Well suited use cases

  • The Result Set can offer high throughput in point to point data transfer for records with fields containing embedded payload of reasonable size, such as the results of any service publishing stream based results. According to the use case in question, clients will select appropriate sizes for the buffers which will host their records in relevance with the target memory footprint.
  • Pipelined processing: Result Sets located on the same node or distributed to a number of nodes can be combined in order to form a high throughput pipeline which can be used for data processing.
  • The Result Set can be used by components which are part of the presentation layer. The random access requirements of such components are satisfied by the appropriate Readers.
  • Transfer of any type of payload: Records can be easily customized to carry any datatype the user prefers if the datatypes that are supported from the offered Field types are not suited to her needs.

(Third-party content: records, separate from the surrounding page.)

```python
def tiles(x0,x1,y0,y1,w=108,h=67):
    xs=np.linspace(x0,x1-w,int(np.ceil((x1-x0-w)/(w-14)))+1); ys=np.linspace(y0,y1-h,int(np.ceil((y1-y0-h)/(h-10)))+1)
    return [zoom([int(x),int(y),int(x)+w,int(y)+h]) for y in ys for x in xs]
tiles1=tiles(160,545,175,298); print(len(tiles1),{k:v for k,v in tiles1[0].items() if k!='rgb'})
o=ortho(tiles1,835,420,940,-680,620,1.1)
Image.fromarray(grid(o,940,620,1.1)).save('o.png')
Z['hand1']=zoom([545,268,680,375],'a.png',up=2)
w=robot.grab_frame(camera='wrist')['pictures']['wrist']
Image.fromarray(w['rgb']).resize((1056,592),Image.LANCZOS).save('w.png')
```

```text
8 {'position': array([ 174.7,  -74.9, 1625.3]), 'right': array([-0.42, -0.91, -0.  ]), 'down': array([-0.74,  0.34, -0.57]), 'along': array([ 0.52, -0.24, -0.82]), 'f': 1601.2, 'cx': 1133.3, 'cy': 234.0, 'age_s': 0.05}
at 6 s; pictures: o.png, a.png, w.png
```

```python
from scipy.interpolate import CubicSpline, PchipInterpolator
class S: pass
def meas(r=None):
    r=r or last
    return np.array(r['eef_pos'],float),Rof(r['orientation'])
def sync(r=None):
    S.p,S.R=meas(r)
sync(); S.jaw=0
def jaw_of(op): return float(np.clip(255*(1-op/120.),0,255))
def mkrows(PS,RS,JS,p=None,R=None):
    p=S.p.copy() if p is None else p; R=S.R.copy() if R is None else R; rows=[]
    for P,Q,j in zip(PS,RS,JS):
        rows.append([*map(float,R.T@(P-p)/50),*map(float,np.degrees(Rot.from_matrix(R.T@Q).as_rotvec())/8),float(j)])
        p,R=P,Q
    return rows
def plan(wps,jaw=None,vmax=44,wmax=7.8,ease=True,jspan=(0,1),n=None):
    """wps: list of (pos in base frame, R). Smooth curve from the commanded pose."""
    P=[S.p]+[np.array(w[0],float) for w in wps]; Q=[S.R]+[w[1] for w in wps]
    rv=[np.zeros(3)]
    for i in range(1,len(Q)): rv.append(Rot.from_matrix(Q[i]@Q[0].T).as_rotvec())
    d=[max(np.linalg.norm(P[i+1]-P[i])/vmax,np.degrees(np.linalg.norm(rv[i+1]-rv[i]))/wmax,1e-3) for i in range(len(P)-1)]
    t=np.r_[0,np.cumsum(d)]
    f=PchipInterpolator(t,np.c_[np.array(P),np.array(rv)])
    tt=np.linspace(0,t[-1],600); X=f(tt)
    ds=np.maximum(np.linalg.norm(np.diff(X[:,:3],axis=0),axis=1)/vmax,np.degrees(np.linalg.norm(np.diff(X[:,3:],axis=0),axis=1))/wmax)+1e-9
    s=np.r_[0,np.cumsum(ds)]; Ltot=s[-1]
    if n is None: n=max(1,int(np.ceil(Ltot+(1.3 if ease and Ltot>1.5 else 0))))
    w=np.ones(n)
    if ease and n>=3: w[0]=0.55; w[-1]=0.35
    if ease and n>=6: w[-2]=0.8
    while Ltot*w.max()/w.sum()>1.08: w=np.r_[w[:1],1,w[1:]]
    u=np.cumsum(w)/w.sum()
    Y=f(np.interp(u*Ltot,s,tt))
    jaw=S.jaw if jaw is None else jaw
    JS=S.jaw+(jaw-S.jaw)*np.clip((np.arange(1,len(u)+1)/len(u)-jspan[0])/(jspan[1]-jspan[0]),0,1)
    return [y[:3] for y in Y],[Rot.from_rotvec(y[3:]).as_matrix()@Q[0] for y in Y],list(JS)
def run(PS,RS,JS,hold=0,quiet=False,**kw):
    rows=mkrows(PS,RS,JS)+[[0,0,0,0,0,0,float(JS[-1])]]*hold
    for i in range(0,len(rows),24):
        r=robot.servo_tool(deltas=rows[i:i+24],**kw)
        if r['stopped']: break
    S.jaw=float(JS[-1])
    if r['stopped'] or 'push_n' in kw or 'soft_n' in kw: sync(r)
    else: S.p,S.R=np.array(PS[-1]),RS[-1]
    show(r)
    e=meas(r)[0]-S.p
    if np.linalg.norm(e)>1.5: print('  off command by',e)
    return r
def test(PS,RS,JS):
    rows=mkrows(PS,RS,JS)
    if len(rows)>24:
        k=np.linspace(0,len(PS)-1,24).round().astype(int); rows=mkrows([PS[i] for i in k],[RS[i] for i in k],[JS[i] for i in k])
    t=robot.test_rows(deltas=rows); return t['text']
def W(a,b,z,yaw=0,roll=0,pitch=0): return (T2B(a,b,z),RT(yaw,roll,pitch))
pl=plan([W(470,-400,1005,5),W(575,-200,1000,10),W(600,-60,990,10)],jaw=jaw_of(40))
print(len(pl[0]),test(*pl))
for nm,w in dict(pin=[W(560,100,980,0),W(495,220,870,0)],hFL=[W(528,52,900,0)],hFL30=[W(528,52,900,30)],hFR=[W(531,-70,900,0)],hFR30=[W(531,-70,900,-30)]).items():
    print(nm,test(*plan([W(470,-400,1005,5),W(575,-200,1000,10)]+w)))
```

Less well suited Use Cases

In case of records containing overly large payloads, the user should avoid embedding the payload into fields designed to keep the entire object in memory. If this suggestion is not followed, the ResultSet may not perform optimally as a result of the large incurred memory footprint and network overhead. In such cases the user should opt for fields supporting chunked transfer, such as the FileField, or if store-and-forward needs to be avoided entirely, for a scheme which data are published and passed by reference via URLFields. In the latter case, the full functionality of the URL Resolution Library will be exploited. The core functionality offered by the library is, as mentioned, targeted to point-to-point communication. Use cases employing the publish-subscribe scheme, namely the consumption of the same result set by different consumers should use a utility specially designed for this case, the ResultSet Store, keeping in mind that the basic features for which ResultSet was designed - high performance and on-demand production - will not be offered to their full extent.